Supreme Court of Nevada.
Jul 14, 2011
373 P.3d 923 (Nev. 2011)

Opinion

No. 57361.

07-14-2011

John Randall HUENE, Appellant, v. The STATE of Nevada, Respondent.

Clark County Public Defender Attorney General/Carson City Clark County District Attorney


Clark County Public Defender

Attorney General/Carson City

Clark County District Attorney

ORDER OF AFFIRMANCE

This is an appeal from a judgment of conviction, pursuant to a jury verdict, of one count of stop required on signal of a police officer (felony). Eighth Judicial District Court, Clark County; Doug Smith, Judge. Appellant John Randall Huene raises five contentions on appeal.

First, Huene argues that the district court erred in admitting testimony that suggested Huene was fleeing a crime and later preventing Huene from eliciting testimony from the same witness to show that Huene had not been implicated in any other crime. We conclude that these contentions lack merit. The challenged testimony, which indicated that the officers initiated a high risk stop because they were not aware why Huene attempted to elude them, did not allude to any prior crimes of Huene. See Collman v. State, 116 Nev. 687, 705, 7 P.3d 426, 437 (2000) (“Reference to a defendant's prior criminal history may be reversible error.”); see also NRS 48.045(2). While Nevada Highway Patrol Sergeant Sines testified about the possible reasons a driver might elude the police, he specifically testified that he was not aware of any prior conduct in which Huene had engaged. See Collman, 116 Nev. at 705, 7 P.3d at 437 (providing that reference to defendant's prior criminal activity occurs where jury can reasonably infer from evidence presented that defendant engaged in prior criminal activity). As the State did not elicit character evidence, Huene was not entitled to cross-examine the witness about Huene's specific instances of conduct, or lack thereof. See NRS 48.055(1).

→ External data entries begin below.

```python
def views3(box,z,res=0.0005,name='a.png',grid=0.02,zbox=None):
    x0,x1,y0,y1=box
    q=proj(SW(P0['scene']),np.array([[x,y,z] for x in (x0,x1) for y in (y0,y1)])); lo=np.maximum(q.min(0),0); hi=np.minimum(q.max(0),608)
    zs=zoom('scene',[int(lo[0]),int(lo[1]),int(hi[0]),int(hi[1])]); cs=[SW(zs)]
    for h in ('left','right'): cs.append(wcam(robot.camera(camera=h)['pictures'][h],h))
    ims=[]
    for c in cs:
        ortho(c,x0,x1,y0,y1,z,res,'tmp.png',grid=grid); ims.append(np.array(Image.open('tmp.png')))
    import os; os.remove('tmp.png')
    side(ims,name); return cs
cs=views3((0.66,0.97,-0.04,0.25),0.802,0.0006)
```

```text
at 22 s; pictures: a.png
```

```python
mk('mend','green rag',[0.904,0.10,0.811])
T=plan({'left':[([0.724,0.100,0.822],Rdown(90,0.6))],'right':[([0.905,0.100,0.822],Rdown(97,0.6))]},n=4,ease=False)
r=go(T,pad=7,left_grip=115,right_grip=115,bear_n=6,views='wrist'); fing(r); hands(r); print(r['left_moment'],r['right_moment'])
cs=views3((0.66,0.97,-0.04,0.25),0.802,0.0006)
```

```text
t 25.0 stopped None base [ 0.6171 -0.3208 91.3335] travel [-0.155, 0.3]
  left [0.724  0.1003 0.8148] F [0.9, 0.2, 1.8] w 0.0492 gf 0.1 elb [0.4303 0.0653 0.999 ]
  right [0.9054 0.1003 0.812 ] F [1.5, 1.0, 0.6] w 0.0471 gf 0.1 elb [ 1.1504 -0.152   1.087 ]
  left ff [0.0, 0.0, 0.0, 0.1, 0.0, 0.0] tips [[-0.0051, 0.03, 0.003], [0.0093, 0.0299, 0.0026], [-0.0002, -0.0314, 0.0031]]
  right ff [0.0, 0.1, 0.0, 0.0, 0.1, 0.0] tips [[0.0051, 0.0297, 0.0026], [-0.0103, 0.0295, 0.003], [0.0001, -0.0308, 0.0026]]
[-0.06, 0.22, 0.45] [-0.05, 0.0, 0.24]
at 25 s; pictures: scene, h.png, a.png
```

Second, Huene argues that the district court erred in instructing the jury. He specifically contends that the jury should have been instructed that it was to decide whether the State had proven its case beyond a reasonable doubt instead of whether Huene was guilty or innocent beyond a reasonable doubt. We discern no abuse of discretion. See Crawford v. State, 121 Nev. 744, 748, 121 P.3d 582, 585 (2005) (reviewing district court's decision regarding jury instructions for abuse of discretion). The subject matter of the proffered instructions was substantially covered by the given instructions, see Earl v. State, 111 Nev. 1304, 1308, 904 P.2d 1029, 1031 (1995), which did not impermissibly lessen the burden of proof. Moreover, the district court instructed the jury that the State bore the burden of proof and gave the statutory reasonable doubt instruction. See NRS 175.211.

Third, Huene argues that the district court erred in admitting Sergeant Kemmer's opinion about the speed at which Huene was driving because Kemmer was not properly qualified as an expert, the testimony was outside the scope of NRS 50.265, and the evidence conflicted with testimony about Sergeant Sines' radar reading. We discern no abuse of discretion. See Libby v. State, 115 Nev. 45, 52, 975 P.2d 833, 837 (1999) (reviewing decision to admit or exclude evidence for abuse of discretion). Kemmer had an adequate opportunity to observe Huene's vehicle as it approached and passed him. See Patton v. Henrikson, 79 Nev. 197, 200, 380 P.2d 916, 917 (1963) (“The competency of a nonexpert witness to testify as to the rate of speed of a moving vehicle is shown if such witness is of ordinary intelligence and has had an adequate opportunity to observe the vehicle at the time in question.”). Any difference between Kemmer's estimation of Huene's speed and Sines' testimony about his radar results from earlier in the pursuit affects the weight afforded his testimony and not the admissibility of it.

Fourth, Huene contends that there was insufficient evidence to sustain his conviction. We conclude that this contention lacks merit because the evidence, when viewed in the light most favorable to the State, is sufficient to establish, beyond a reasonable doubt and as determined by a rational trier of fact, that Huene failed to stop at the signal of a police officer and operated his vehicle in a manner likely to endanger the property or person of another. See Jackson v. Virginia, 443 U.S. 307, 319 (1979) ; Origel–Candido v. State, 114 Nev. 378, 381, 956 P.2d 1378, 1380 (1998).

Sergeant Sines testified that Huene passed a vehicle in an unsafe manner and nearly struck him. Sines activated his emergency equipment, made a U-turn, and pursued Huene. Kemmer, who was several miles behind Sines, activated his emergency equipment and tried to intercept Huene. Huene passed Kemmer at nearly 90 miles per hour. Kemmer observed Huene repeatedly cross the center line during the pursuit. A short time later, Huene pulled over. Huene testified that the terrain and road curves prevented him from seeing the officers until he was on a straight stretch of road. It is for the jury to determine the weight and credibility to give conflicting testimony, and the jury's verdict will not be disturbed on appeal where, as here, substantial evidence supports the verdict. Bolden v. State, 97 Nev. 71, 73, 624 P.2d 20, 20 (1981).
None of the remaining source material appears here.